Прежде чем выйти замуж за Кёртиса Дрейка, Глория дожила до тридцати лет, за ее плечами остался не один роман, и она была всерьез озабочена своим будущим. И хотя она тогда отдавала себе отчет в том, что озабоченность не лучший повод для брака, все же, с сегодняшних позиций, это предпочтительнее неведения и девической доверчивости ее дочери.
А может, в этом деле говорить о каких-либо аргументах вообще бессмысленно? Может, мужчины и женщины сходятся так же случайно и бездумно, как спариваются птицы, животные и насекомые, и всякие «поводы» — это пустые разговоры и ненужный самообман? Вот вам одна точка зрения. Вторая же, предполагавшая остроту и цепкость воспоминаний, вызвать которые по большей части она была не в состоянии, сводилась к тому, что в свое время Кёртис Дрейк завоевал ее сердце.
— Ты говоришь прелестные вещи, — часто повторяла она, свято в это веря, хотя сейчас, даже напрягшись, не могла ничего такого припомнить.
Ей нравились его изящная голова и ее посадка, а также размах плеч.
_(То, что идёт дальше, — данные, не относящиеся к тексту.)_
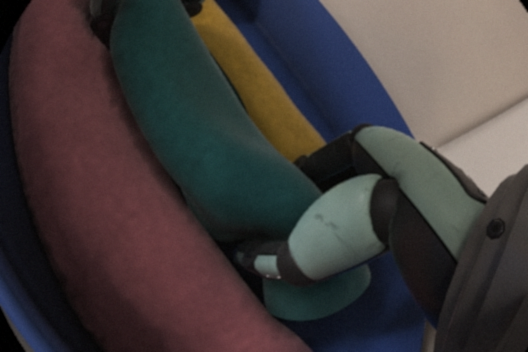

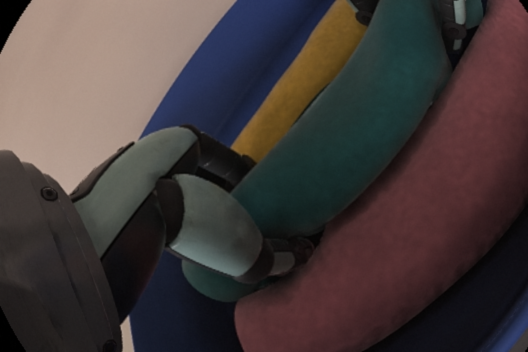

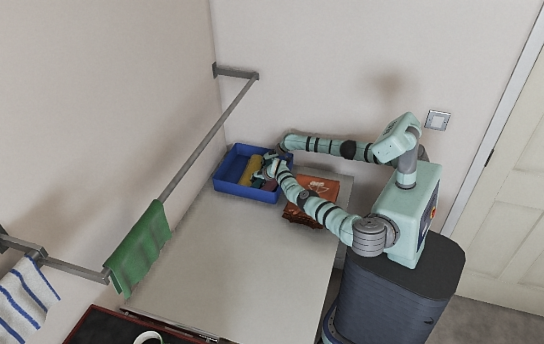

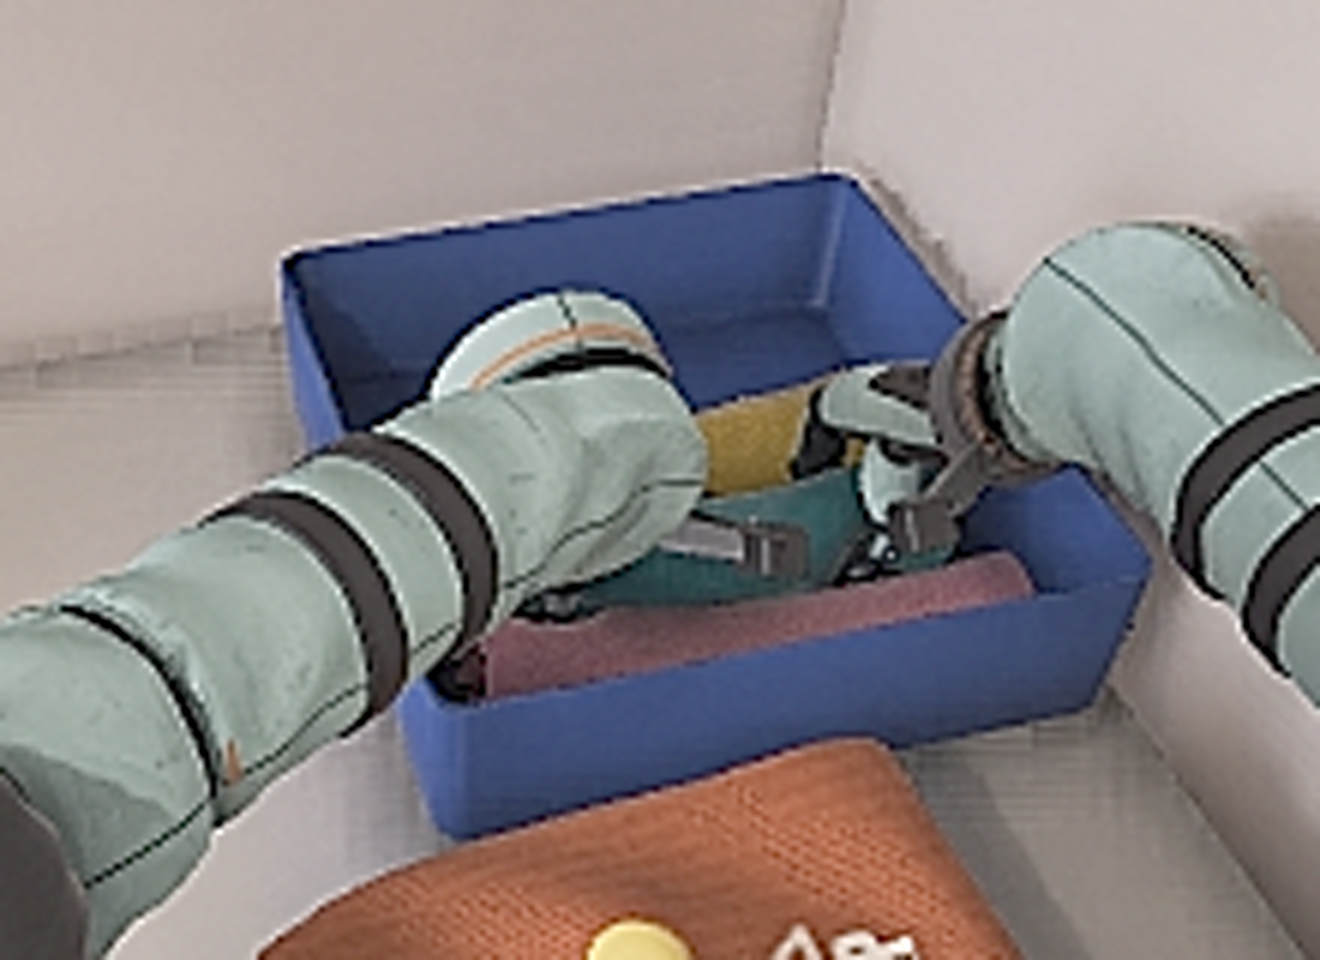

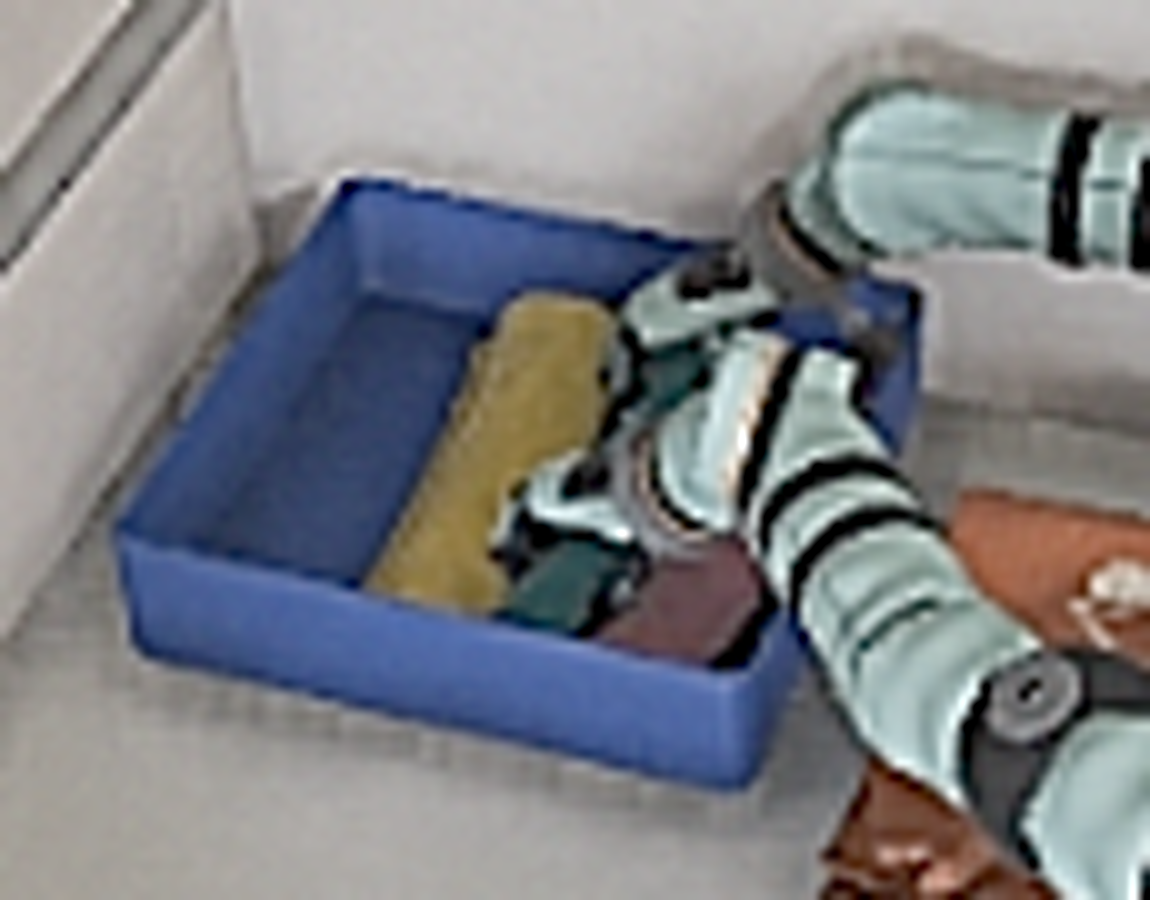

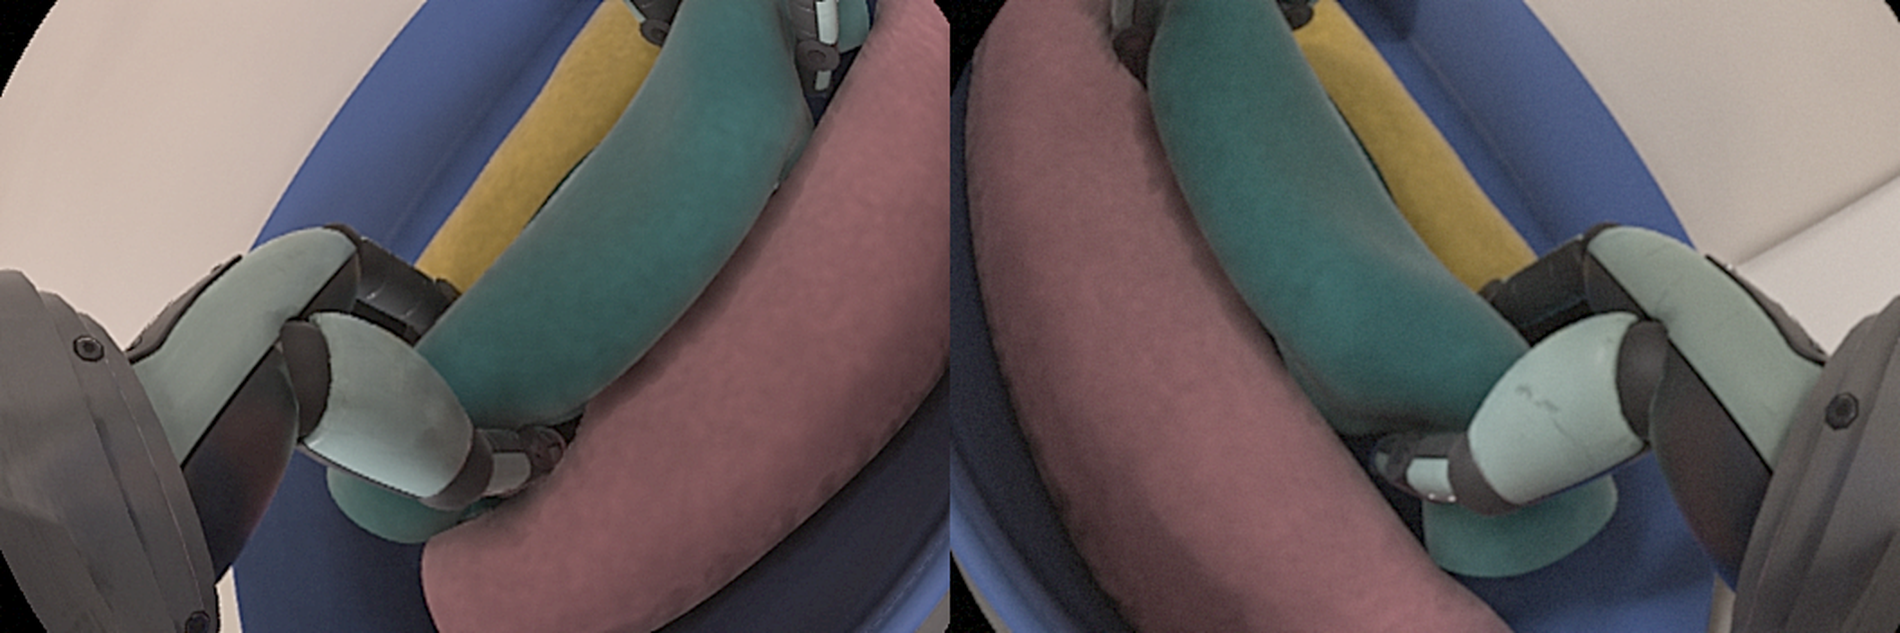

Ей нравился в минуты нежности его глубокий звучный голос, хотя в разгар ссор он становился скрипучим и подчас поднимался почти до женского визга: «Глория, ты хоть раз можешь быть разумной?»
После их развода она частенько говаривала, что не понимает, какая сила толкнула ее выйти за Кёртиса Дрейка, но наедине с собой она хорошо знала ответ на этот вопрос. Услышав ночью по радио старые песни, особенно одну, она с тоской вспоминала о нем.
Давай я притворюсь,Что люблю тебя,И ты притворись,Что меня любишь…
Но сейчас, хочешь не хочешь, все это следовало выкинуть из головы и заняться приготовлениями к свадьбе.
Она всегда питала слабость к епископальной церкви — единственной аристократической вере в Америке, как всем известно, — и каково же было ее разочарование, когда пастор холодно сказал ей по телефону, что они не могут обвенчать молодых, так как для Эвана это второй брак. В последующие дни, пользуясь телефонным справочником как главным источником информации, она составила короткий список заслуживающих внимания пресвитерианских и методистских церквей в округе, но душа ее к ним не лежала. Ею овладели тоска и скука, когда проблему неожиданно и счастливо разрешил звонок Чарльза Шепарда.